Infirmation partielle 13 novembre 2019
Commentaire • 1
pendant 7 jours
Sur la décision
| Référence : | CA Reims, ch. soc., 13 nov. 2019, n° 18/00818 |
|---|---|
| Juridiction : | Cour d'appel de Reims |
| Numéro(s) : | 18/00818 |
| Décision précédente : | Conseil de prud'hommes de Reims, 15 mars 2018, N° F17/00173 |
| Dispositif : | Infirme partiellement, réforme ou modifie certaines dispositions de la décision déférée |
Texte intégral
Arrêt n°
du 13/11/2019
N° RG 18/00818
MLS/FJ
Formule exécutoire le :
à :
COUR D’APPEL DE REIMS
CHAMBRE SOCIALE
Arrêt du 13 novembre 2019
APPELANTE :
d’un jugement rendu le 15 mars 2018 par le Conseil de Prud’hommes de REIMS, section Commerce (n° F 17/00173)
SARL SERENIS GRAND EST
Anciennement dénommée INFO SERVICE CENTER
[…]
[…]
Représentée par la SCP DELVINCOURT-CAULIER RICHARD, avocats au barreau de REIMS et par Maître Marie-Sylvaine CAPIN-SIZAIRE, avocat au barreau de PARIS
INTIMÉE :
Madame Z X
[…]
[…]
Représentée par la SELARL LAQUILLE, avocat au barreau de REIMS
DÉBATS :
En audience publique, en application des dispositions des articles 786 et 907 du code de procédure civile, l’affaire a été débattue le 18 septembre 2019, les avocats ne s’y étant pas opposés, devant Madame Christine ROBERT-WARNET, président de chambre, et Madame Marie-Lisette SAUTRON, conseiller, chargés du rapport, qui en ont rendu compte à la cour dans son délibéré ; elle a été mise en délibéré au 13 novembre 2019.

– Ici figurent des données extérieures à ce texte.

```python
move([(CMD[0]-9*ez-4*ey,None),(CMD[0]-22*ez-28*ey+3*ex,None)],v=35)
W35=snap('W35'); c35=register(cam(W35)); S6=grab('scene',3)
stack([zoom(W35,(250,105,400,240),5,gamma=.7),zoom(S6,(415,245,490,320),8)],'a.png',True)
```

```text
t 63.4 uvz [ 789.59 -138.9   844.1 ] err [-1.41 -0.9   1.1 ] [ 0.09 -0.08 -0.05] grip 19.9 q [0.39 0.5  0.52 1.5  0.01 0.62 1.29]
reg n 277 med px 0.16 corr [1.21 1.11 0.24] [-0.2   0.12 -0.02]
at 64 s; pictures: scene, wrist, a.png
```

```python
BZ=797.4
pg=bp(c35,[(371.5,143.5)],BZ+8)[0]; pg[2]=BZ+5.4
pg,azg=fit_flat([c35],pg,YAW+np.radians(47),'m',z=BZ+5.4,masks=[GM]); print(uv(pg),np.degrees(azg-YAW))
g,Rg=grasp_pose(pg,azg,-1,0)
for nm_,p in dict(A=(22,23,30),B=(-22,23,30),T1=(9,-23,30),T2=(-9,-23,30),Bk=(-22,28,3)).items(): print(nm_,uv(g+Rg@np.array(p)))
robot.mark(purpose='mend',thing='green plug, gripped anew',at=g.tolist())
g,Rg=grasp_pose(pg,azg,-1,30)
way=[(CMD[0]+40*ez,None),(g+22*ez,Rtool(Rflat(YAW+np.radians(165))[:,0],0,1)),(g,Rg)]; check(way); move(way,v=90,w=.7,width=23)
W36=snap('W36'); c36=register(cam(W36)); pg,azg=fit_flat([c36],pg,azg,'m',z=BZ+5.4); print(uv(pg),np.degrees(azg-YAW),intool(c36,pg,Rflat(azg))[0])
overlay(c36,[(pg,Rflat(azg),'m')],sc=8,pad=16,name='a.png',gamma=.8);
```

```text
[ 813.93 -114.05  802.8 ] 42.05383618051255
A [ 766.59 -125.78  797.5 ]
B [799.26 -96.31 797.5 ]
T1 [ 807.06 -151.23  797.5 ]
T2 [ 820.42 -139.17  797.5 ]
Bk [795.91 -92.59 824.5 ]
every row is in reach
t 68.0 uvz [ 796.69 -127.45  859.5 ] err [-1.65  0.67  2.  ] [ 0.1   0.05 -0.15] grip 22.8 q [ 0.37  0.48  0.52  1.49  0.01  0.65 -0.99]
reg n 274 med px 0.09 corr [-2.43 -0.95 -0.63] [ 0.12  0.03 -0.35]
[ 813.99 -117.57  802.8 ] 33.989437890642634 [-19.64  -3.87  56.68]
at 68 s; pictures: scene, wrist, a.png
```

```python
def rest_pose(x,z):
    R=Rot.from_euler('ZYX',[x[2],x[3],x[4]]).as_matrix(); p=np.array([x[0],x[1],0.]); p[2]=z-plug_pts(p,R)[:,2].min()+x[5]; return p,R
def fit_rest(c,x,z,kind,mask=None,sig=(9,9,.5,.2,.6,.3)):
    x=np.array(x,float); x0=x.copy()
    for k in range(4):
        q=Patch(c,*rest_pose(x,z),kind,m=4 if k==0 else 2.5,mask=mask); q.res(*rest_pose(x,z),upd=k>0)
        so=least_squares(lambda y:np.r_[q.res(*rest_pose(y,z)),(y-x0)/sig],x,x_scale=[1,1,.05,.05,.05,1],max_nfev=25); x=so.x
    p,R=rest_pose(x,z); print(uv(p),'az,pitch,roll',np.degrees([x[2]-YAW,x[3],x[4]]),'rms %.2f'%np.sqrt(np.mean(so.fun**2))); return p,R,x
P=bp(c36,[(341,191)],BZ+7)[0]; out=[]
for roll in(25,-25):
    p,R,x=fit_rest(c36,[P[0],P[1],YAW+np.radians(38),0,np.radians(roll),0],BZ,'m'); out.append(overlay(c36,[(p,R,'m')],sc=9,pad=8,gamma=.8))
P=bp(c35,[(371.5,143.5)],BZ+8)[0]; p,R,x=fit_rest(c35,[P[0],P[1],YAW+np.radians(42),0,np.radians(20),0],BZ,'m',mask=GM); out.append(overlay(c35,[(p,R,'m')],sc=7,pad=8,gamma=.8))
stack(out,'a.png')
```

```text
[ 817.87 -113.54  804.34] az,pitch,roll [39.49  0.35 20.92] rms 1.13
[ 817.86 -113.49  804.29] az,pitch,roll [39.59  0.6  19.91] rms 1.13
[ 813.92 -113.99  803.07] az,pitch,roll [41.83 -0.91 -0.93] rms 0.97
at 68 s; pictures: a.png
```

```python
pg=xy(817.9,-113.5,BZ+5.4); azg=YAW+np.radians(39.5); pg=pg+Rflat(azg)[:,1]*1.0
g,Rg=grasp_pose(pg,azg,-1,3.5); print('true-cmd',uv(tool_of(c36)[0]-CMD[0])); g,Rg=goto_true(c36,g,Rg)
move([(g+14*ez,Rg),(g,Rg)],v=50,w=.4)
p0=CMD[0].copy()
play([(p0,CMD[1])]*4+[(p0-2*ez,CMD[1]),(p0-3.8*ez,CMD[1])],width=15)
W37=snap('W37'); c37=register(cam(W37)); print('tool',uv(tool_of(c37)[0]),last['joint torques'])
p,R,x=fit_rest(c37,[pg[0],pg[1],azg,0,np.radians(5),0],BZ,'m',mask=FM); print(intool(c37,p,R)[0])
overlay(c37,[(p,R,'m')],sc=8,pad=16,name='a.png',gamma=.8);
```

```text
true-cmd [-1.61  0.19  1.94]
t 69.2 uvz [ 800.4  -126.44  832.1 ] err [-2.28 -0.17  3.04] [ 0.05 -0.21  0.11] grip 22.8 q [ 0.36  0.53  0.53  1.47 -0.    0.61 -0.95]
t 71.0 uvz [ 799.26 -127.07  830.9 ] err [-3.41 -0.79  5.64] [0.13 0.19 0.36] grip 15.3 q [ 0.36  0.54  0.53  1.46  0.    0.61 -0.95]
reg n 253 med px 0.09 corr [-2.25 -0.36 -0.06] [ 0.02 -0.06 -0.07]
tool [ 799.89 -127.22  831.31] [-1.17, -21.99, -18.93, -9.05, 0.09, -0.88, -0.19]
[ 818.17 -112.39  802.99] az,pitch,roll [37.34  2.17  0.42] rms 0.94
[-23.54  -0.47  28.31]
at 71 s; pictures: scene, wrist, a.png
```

COMPOSITION DE LA COUR lors du délibéré :
Madame Christine ROBERT-WARNET, président
Madame Marie-Lisette SAUTRON, conseiller
Monsieur Olivier BECUWE, conseiller
GREFFIER lors des débats :
Monsieur Francis JOLLY, greffier
ARRÊT :
Prononcé publiquement par mise à disposition de l’arrêt au greffe de la cour d’appel, les parties en ayant été préalablement avisées dans les conditions prévues au deuxième alinéa de l’article 450 du code de procédure civile, et signé par Madame Christine ROBERT-WARNET, président, et Monsieur Francis JOLLY, greffier, auquel la minute de la décision a été remise par le magistrat signataire.
* * * * *
Exposé des faits :
Le 12 décembre 2007, Madame X a été embauchée par contrat à durée indéterminée par la société INFO SERVICE CENTER en qualité d’assistante administrative ressources humaines.
Par avenant du 15 mai 2010, elle a été nommée au poste de gestionnaire de ressources humaines.
Par divers avenants en 2011 et 2013, le temps de travail était réduit dans le cadre de congé parental.
Le 21 juillet 2016, la salariée a conclu avec l’employeur une rupture conventionnelle de son contrat de travail.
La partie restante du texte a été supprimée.